On 1/12/06, David G. Friedman <[EMAIL PROTECTED]> wrote:
>
> Since no one else has answered, I'll give this a try:
>
> JSF is the base for everything you asked about.  Only AFTER you are
> comfortable with JSF implementation (the Sun JSF RI
> or the MyFaces runtime) would I recommend you try Facelets, Shale or both.
>
> Facelets and Shale bring extra functionality on top of a JSF
> implementation that each project's authors felt were
> missing from JSF v1.1.  Facelets brings a view definition tool, templating
> and tile-like functionality to JSF.  Shale
> brings many pieces to JSF such as Dialogs/Workflows, Tokens, Variable
> resolvers, extra functions to the view controller
> a test framework, etc.  One optional component of Shale is called Clay
> which is functionally very similar to Facelets.

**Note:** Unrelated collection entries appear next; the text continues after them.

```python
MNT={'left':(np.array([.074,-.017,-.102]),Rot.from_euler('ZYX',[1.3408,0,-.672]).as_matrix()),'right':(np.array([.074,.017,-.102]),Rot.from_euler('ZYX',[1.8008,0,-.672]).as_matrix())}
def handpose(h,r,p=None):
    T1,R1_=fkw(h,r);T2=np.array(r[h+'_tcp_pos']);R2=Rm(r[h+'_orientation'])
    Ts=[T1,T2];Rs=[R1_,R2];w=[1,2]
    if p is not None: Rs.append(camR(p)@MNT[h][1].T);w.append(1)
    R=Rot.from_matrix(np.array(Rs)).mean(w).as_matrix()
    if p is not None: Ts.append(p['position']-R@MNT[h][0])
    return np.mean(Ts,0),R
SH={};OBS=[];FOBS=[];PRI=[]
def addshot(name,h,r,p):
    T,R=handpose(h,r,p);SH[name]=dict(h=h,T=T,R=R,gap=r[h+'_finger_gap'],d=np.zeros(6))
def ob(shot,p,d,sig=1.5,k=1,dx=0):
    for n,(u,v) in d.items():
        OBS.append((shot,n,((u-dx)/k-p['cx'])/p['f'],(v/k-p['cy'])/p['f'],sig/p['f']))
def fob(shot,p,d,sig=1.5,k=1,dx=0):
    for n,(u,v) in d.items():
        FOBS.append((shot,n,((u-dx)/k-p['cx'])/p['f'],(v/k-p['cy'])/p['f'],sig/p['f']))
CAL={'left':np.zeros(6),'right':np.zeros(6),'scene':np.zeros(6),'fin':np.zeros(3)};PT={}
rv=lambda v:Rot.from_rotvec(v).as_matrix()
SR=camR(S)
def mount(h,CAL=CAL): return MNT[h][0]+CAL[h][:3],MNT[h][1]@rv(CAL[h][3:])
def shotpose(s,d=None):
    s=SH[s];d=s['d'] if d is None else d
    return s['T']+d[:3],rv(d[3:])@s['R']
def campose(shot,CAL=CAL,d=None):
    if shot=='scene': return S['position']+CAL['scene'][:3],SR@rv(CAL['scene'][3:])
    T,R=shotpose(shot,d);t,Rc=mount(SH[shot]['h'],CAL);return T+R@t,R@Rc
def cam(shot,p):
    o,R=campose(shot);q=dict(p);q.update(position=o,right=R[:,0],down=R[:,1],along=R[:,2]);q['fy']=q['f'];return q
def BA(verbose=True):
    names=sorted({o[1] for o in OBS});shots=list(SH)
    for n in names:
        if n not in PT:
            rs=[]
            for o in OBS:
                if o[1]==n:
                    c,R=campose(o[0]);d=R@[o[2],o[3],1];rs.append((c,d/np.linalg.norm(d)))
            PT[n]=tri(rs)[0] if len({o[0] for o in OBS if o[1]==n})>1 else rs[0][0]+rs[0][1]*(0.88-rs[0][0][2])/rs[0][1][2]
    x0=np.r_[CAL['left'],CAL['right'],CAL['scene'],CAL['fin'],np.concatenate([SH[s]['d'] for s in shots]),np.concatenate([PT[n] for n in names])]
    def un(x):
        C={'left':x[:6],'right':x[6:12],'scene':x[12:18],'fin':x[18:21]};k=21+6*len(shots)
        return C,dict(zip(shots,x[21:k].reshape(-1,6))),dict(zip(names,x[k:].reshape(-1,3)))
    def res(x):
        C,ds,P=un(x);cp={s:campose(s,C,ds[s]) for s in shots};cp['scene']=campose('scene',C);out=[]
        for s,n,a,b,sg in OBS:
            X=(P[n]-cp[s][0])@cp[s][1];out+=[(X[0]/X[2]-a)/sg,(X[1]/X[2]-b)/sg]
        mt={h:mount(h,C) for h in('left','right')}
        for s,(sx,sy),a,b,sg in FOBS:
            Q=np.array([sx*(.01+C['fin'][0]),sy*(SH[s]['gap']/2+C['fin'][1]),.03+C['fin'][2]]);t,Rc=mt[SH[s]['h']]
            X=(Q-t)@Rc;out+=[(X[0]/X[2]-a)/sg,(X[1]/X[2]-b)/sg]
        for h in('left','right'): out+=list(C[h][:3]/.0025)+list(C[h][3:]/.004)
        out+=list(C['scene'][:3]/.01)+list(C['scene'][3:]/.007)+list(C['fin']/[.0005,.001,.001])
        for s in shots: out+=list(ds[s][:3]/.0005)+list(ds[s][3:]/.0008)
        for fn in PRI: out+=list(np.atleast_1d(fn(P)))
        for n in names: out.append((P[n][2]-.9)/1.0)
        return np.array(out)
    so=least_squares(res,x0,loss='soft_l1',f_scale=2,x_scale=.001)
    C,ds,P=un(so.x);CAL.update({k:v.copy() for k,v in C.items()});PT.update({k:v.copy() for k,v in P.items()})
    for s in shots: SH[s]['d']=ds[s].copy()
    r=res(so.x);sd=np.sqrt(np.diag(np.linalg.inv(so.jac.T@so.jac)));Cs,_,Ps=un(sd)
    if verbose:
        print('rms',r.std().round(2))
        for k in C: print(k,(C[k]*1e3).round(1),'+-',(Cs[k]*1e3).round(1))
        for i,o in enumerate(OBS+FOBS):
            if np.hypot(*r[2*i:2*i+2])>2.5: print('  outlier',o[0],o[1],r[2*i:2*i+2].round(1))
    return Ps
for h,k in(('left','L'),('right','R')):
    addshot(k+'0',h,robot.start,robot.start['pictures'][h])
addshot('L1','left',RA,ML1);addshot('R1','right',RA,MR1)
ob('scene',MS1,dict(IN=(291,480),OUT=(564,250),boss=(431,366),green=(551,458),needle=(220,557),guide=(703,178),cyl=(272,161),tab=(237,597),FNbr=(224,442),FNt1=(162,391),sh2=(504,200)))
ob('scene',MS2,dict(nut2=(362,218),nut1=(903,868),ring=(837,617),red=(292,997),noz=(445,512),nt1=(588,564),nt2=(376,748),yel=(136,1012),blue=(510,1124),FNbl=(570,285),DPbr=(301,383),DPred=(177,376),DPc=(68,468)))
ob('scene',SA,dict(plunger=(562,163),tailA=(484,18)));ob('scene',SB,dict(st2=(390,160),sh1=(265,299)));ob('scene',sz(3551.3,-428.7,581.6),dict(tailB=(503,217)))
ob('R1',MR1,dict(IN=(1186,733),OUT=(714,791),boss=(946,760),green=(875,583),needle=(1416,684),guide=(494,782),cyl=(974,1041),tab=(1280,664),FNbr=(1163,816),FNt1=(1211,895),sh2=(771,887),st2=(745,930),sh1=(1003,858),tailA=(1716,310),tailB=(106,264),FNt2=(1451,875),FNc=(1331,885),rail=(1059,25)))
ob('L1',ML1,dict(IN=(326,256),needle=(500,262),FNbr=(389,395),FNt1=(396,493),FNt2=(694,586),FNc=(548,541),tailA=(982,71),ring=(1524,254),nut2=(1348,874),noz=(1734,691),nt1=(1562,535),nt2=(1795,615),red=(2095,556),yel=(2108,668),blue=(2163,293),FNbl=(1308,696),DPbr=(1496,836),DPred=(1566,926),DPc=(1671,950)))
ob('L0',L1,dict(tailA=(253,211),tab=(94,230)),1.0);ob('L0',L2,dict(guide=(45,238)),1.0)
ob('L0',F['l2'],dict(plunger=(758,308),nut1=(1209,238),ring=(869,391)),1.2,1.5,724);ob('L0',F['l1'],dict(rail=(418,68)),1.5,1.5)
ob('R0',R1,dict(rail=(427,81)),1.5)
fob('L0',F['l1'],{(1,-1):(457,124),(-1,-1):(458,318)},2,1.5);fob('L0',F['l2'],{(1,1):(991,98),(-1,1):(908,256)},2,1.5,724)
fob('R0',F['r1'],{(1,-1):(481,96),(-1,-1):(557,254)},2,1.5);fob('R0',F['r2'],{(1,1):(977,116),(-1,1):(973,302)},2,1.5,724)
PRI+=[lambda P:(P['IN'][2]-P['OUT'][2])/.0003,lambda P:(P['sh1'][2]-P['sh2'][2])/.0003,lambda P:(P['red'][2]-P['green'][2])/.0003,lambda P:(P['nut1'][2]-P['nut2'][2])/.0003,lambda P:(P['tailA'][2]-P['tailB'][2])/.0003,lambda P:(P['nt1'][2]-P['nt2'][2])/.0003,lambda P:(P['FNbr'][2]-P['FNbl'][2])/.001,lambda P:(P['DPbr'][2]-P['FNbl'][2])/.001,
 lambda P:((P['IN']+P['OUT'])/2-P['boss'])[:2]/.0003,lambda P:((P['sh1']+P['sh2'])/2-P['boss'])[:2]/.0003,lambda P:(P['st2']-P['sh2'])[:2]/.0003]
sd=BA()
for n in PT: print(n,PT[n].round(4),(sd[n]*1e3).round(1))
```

> However, I have heard of people using Shale with Facelets instead of Clay
> and who have almost everything working
> normally.
>
> For more information, check out:
>
> Sun JSF RI: http://java.sun.com/j2ee/javaserverfaces/
> MyFaces JSF RI: http://myfaces.apache.org
> Shale: http://struts.apache.org/shale
> Facelets: https://facelets.dev.java.net/
>
> *** Tutorials and other learning resources:
> http://www.jsftutorials.net/
> http://www.jsfcentral.com/
>
> Regards,
> David


"What David said" -- he's got it right.